Metaprogramming (almost) does the same. At least that is my impression. Sometimes I have to go through hundreds of lines of templated D code to understand what a single line does...
November 14, 2013
On 11/14/13 2:17 AM, Walter Bright wrote:
> On 11/14/2013 2:07 AM, Chris Cain wrote:
>> I guess I would have thought the exact opposite from you... that this is
>> precisely something that *should* be done with a library-defined macro.
>
> Again, I reiterate what experience shows happens with macro systems in
> the long term.

FWIW Walter talked me back around 2005-2006 into abandoning my own ideas about languages with configurable syntax.

There are quite a few failings about comparing programming languages against natural languages, but here's one that I think does have value: fixed syntax is ingrained into people's notion of language, and swapping syntax within an otherwise identical linguistic context is extremely taxing on the brain. Anyone who's read with a C or C++ codebase full of macros and #if-driven code can attest how unbelievably difficult juxtapositions of the normal syntax with preprocessor syntax can quickly become. That's part of why "static if" has been so successful in D - it drives new semantics but within the same syntax.

Natural languages are "humans complete" because they are the one vehicle we use to describe and manipulate our understanding of the entire reality. If configurable syntax was something necessary to model the world, it would have inevitably occurred in natural languages one way or another. Instead, all human languages (with no exception I know of) have fixed syntax and prefer to add modeling power in other ways. There must be something about this.


Andrei

November 14, 2013
On 2013-11-14 19:23, Andrei Alexandrescu wrote:

> FWIW Walter talked me back around 2005-2006 into abandoning my own ideas
> about languages with configurable syntax.
>
> There are quite a few failings about comparing programming languages
> against natural languages, but here's one that I think does have value:
> fixed syntax is ingrained into people's notion of language, and swapping
> syntax within an otherwise identical linguistic context is extremely
> taxing on the brain. Anyone who's read with a C or C++ codebase full of
> macros and #if-driven code can attest how unbelievably difficult
> juxtapositions of the normal syntax with preprocessor syntax can quickly
> become. That's part of why "static if" has been so successful in D - it
> drives new semantics but within the same syntax.

AST macros cannot change the syntax or introduce new syntax. C preprocessor macros and AST macros are not the same. I'm starting to regret that I called it "macros".

-- 
/Jacob Carlborg
November 14, 2013
On Thursday, 14 November 2013 at 17:55:57 UTC, Walter Bright wrote:
> On 11/14/2013 9:08 AM, Meta wrote:
>> What kind of macro systems are you talking about? C-like macros? Assembly
>> macros? Lisp-like macros?

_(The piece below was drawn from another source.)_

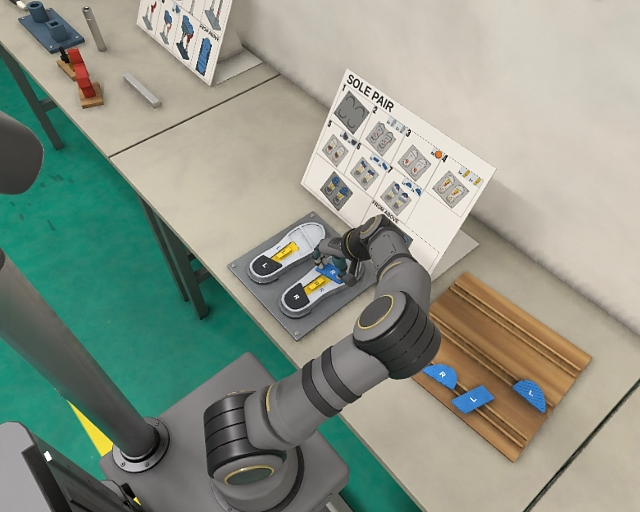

It seems that Jacob's proposed system is similar to
>> none of these.
>
> See my first comment in this thread - it's an ancestor to this one.

I'm using the website forum, so I see posts in a continuous format, not a threaded view.

Anyway, it seems like assembly macros are actually quite similar to Lisp macros. Again, it seems like what Jacob proposes is not really much like Lisp macros, nor C macros.
November 14, 2013
On Thursday, 14 November 2013 at 19:22:08 UTC, Meta wrote:
> On Thursday, 14 November 2013 at 17:55:57 UTC, Walter Bright wrote:
>> On 11/14/2013 9:08 AM, Meta wrote:
>>> What kind of macro systems are you talking about? C-like macros? Assembly
>>> macros? Lisp-like macros? It seems that Jacob's proposed system is similar to
>>> none of these.
>>
>> See my first comment in this thread - it's an ancestor to this one.
>
> I'm using the website forum, so I see posts in a continuous format, not a threaded view.
>
> Anyway, it seems like assembly macros are actually quite similar to Lisp macros. Again, it seems like what Jacob proposes is not really much like Lisp macros, nor C macros.

At the top of the page you should have "view mode" links which supports a threaded view.